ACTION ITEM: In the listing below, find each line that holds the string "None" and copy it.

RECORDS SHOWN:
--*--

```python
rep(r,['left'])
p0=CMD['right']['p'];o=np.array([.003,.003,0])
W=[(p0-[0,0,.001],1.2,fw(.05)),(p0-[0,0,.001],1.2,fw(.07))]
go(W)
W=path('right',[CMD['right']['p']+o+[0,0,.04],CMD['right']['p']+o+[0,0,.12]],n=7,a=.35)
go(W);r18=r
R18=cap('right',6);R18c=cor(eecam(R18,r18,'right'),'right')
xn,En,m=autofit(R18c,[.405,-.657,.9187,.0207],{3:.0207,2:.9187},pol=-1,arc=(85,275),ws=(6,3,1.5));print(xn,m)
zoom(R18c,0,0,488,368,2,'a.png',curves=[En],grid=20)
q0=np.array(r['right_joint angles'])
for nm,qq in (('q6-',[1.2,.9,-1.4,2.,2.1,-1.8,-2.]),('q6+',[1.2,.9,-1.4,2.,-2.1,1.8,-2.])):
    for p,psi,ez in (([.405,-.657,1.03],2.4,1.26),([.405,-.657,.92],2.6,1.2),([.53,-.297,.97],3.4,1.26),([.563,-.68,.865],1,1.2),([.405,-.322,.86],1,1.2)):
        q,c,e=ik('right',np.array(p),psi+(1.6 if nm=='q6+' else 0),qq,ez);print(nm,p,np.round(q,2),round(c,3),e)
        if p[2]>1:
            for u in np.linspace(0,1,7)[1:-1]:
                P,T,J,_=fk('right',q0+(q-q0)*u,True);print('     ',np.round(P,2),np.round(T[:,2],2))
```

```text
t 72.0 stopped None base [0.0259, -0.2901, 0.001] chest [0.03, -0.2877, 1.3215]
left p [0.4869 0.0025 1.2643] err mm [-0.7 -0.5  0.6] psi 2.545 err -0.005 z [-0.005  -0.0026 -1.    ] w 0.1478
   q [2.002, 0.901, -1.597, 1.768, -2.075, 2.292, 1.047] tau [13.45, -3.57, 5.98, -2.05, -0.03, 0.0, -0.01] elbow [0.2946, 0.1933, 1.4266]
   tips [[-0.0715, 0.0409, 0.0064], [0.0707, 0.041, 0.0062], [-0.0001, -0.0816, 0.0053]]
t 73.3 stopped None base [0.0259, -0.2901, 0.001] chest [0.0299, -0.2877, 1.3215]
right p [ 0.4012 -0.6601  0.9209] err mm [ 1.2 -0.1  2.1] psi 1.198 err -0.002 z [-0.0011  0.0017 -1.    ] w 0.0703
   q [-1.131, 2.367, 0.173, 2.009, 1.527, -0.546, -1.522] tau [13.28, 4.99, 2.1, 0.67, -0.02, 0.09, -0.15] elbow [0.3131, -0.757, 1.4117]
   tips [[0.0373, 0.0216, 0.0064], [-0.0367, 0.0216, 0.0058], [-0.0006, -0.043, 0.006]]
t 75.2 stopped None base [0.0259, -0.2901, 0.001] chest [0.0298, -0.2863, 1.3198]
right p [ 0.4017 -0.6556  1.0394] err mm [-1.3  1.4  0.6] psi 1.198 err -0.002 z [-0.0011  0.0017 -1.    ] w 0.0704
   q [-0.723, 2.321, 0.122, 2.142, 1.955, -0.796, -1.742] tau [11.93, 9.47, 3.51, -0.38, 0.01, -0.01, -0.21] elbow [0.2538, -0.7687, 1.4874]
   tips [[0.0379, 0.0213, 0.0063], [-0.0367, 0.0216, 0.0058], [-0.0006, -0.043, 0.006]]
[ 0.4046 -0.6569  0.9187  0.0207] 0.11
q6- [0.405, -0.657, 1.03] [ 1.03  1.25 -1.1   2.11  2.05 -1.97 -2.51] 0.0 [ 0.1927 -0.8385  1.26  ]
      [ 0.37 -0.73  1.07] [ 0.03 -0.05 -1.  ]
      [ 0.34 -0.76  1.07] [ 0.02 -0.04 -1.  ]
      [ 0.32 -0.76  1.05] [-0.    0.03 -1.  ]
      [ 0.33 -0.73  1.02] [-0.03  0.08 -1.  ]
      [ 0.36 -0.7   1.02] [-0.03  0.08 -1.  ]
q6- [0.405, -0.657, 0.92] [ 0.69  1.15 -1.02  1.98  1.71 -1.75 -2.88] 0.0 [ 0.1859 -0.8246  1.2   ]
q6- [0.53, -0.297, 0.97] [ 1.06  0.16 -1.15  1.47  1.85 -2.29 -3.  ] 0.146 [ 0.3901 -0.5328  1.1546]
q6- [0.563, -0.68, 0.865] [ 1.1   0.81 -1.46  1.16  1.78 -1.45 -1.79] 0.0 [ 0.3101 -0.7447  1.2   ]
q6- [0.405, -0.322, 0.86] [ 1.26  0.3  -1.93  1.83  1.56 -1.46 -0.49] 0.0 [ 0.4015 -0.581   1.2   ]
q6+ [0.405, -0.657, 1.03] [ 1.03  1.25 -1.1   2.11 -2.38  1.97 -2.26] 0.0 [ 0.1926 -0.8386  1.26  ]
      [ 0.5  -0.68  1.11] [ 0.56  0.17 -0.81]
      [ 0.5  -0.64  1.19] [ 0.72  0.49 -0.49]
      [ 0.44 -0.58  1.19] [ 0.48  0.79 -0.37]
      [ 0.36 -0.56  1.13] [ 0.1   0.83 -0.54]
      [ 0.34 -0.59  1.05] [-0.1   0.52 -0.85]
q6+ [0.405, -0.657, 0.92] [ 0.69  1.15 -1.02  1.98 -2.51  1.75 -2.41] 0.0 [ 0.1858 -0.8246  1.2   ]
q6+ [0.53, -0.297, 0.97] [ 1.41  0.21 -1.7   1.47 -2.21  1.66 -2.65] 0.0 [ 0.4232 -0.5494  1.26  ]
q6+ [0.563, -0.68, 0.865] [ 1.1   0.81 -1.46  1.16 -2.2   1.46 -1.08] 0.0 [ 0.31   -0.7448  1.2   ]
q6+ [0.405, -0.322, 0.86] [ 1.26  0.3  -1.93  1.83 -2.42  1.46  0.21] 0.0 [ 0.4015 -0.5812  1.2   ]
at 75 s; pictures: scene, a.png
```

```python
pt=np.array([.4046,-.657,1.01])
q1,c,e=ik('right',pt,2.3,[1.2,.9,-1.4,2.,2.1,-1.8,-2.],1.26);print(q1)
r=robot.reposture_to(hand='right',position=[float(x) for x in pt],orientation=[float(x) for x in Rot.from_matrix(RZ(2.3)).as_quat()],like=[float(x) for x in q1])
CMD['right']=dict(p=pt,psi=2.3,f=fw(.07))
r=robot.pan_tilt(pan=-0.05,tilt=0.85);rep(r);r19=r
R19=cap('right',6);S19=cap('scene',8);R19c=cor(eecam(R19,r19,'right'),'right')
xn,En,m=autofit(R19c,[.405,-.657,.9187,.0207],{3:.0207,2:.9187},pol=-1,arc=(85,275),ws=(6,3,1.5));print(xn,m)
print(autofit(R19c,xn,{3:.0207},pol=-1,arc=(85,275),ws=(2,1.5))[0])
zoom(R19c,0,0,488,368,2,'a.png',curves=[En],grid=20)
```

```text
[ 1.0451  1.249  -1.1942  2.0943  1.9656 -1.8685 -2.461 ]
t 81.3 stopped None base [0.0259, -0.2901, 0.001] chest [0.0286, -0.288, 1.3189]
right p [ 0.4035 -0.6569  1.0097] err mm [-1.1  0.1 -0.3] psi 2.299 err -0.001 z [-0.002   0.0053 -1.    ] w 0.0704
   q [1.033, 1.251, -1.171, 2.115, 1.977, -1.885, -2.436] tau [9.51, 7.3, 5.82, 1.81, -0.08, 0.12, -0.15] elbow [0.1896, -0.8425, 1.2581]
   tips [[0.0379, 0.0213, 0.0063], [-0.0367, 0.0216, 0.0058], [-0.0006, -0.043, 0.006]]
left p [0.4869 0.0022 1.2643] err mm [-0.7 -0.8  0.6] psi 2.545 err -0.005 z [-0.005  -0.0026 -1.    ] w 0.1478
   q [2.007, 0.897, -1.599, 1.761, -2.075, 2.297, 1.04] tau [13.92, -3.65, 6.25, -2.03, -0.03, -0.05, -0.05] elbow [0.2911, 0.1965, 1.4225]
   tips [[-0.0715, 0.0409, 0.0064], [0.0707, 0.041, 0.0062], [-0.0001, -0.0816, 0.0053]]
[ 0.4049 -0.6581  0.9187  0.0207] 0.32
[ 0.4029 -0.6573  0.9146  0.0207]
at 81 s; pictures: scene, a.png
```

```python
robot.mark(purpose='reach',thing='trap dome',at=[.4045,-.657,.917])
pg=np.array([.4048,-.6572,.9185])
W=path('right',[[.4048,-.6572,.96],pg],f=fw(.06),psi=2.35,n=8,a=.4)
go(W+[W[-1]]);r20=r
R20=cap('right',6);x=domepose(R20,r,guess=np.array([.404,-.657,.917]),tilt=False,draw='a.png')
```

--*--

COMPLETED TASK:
t 72.0 stopped None base [0.0259, -0.2901, 0.001] chest [0.03, -0.2877, 1.3215]
t 73.3 stopped None base [0.0259, -0.2901, 0.001] chest [0.0299, -0.2877, 1.3215]
t 75.2 stopped None base [0.0259, -0.2901, 0.001] chest [0.0298, -0.2863, 1.3198]
t 81.3 stopped None base [0.0259, -0.2901, 0.001] chest [0.0286, -0.288, 1.3189]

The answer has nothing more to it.